Bruce Springsteen – Tunnel of Love
Acquired: Half Price Books, Used, 2011
Springsteen’s Tunnel of Love has been in heavy rotation for months. I know I said some pretty nasty things about the Boss in my write up of Born to Run, and I’ve been meaning to revisit that alleged classic because fuck, how could I harsh on the Boss? At least that’s what’s running through my head listening to “Tougher Than the Rest” which is one of my new favorite love songs of all time. It so excellently captures that willing to fight for somebody attitude without sounding corny or sentimental. Yet there’s a sense of dread to it with that ominous drum machine foreshadowing a bit of love gone wrong, but at the moment. This is a divorce album, pretty much, and I love me a good divorce album and I can’t believe I’d never heard that song before. It’s almost embarrassing. Fuck, I can’t believe I’d never heard this album before that one day at the end of winter when all the snow was melting on the roof of Half Price Books and dripping into the break room. The CD player was out of commission and we were playing records on the little all in one record player CD player at the register. I took it home that day and now we listen to it all the time. “Brilliant Disguise” was another hit I’d never heard before, and it really kinda sealed the deal on this record for me. Somehow, the Boss manages to circumvent all the cheesiness of 80s production on this one because his songs are just so damn good. The synths on “Tougher Than the Rest” are used as elegantly as if they were organic and those sort of “Fuck yes” fist to the heart lines like “The road is dark/ And it’s a thin thin line/ But I want you to know I’ll walk it for you any time” add a sort of timelessness that almost every well produced record from the 80s has a hard time achieving because everyone was obsessed with technology and horrible sax interludes (note: I’ve reconsidered my criticisms of the sax usage on Born to Run, because the Boss totally pulls it off).
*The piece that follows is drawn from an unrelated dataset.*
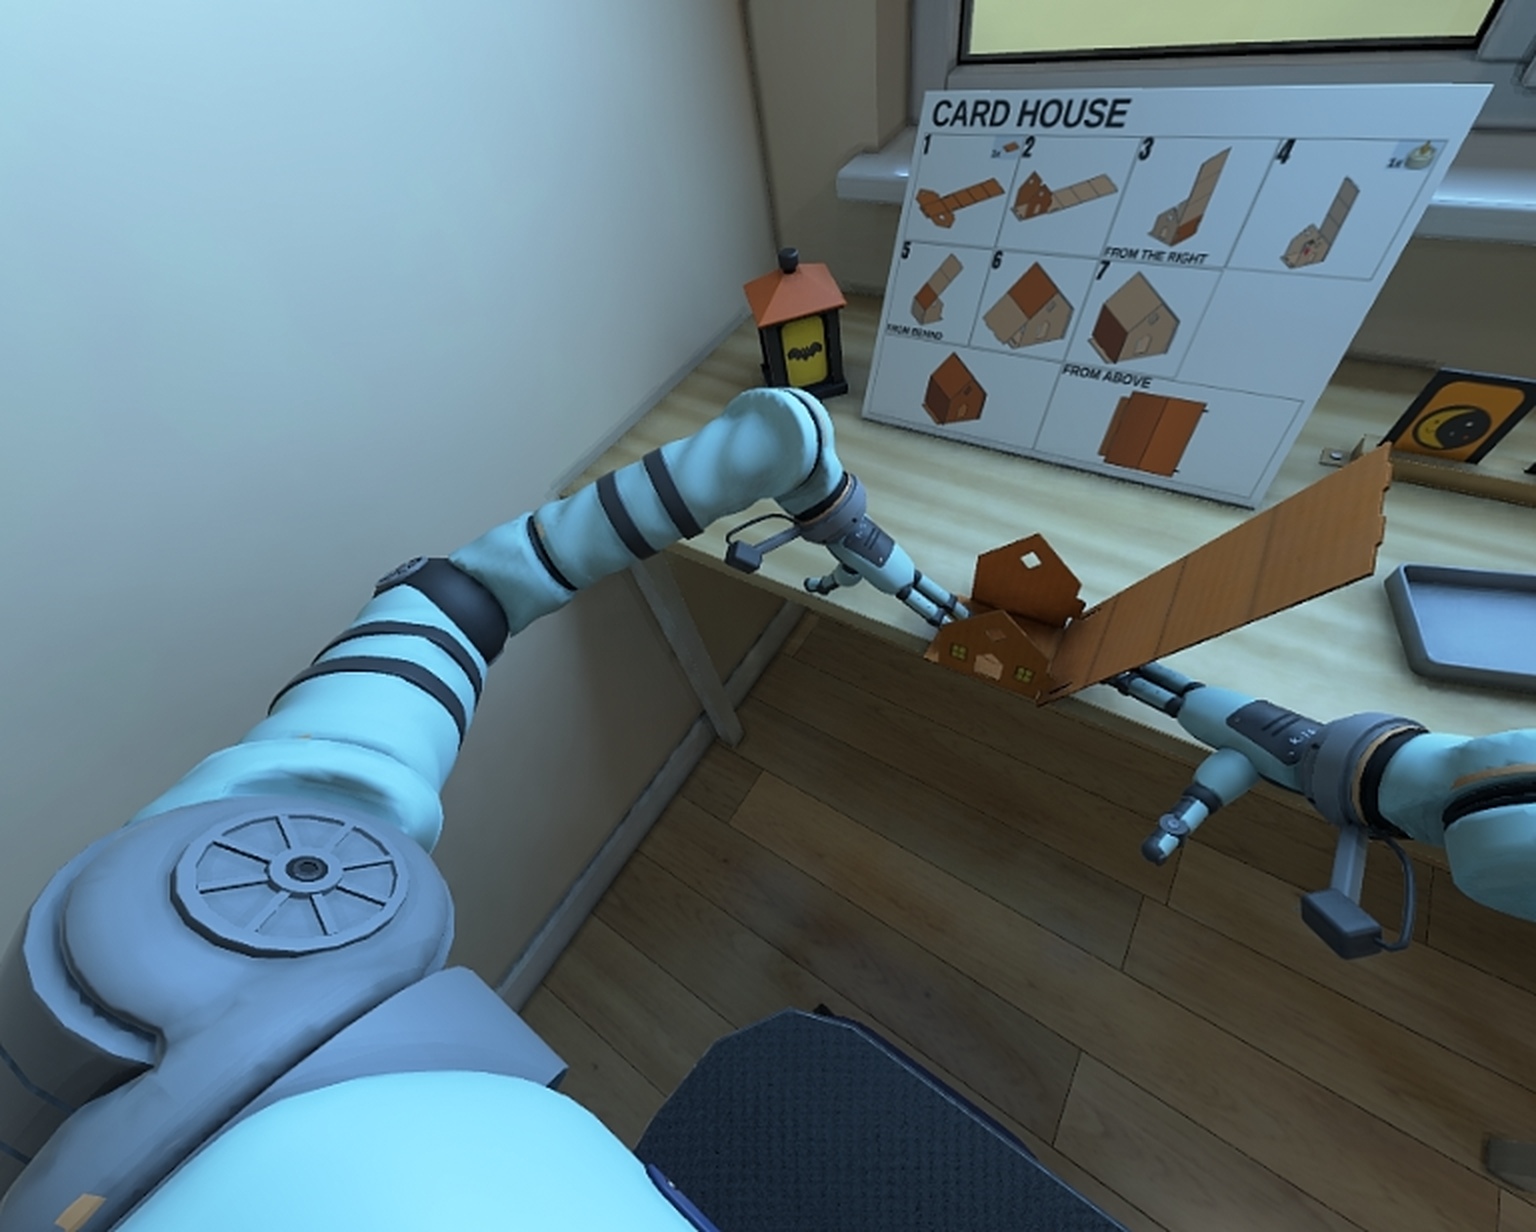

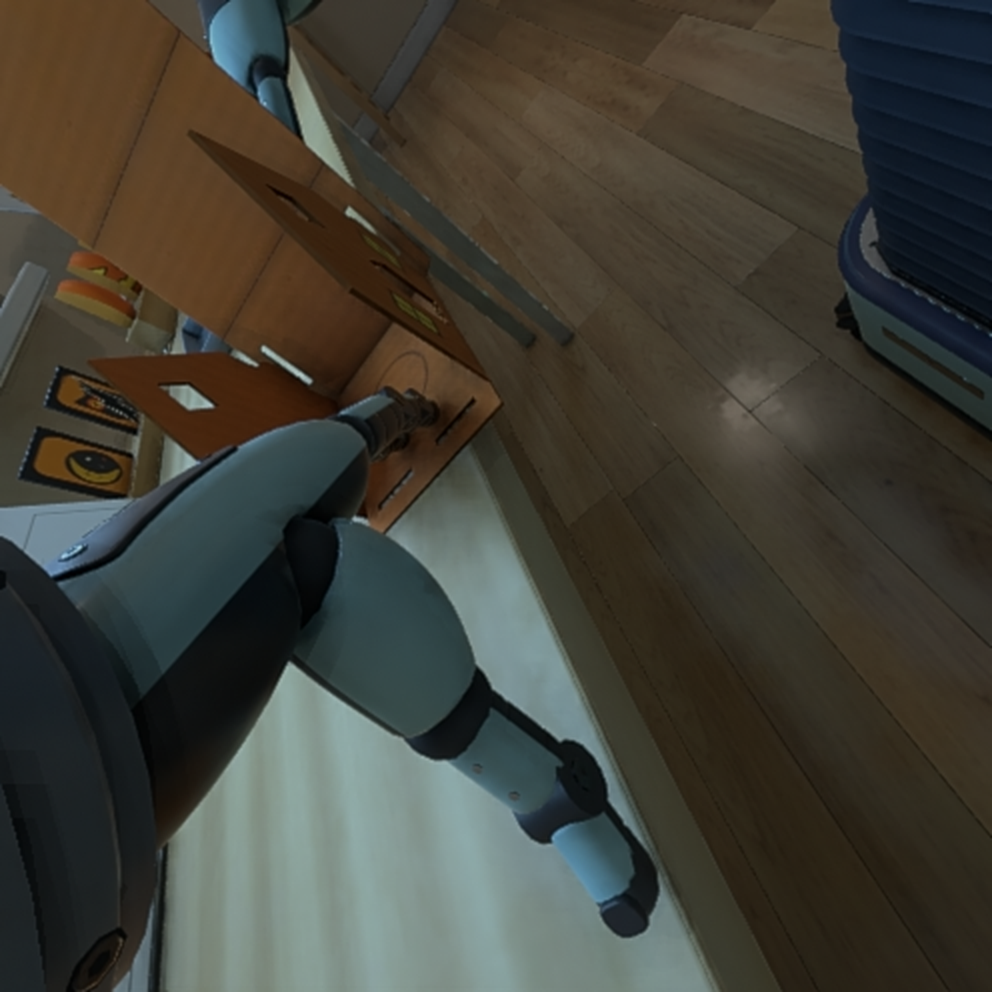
Tunnel of Love has shit kickers (“Spare Parts”), sensitive heartbreak ballads (“Cautious Man”) and OK, the title track has the corniest synths on the album but goddamn if that hook isn’t the jam. There’s an overall sense of sadness on this album that’s the kind of sadness a real man feels. A sort of hyper-masculinity that isn’t abhorrent but kind of satisfying because there’s also that thread of vulnerability that runs through the record. The Boss manages to lay out his bare emotions without looking like a sucker or a sap.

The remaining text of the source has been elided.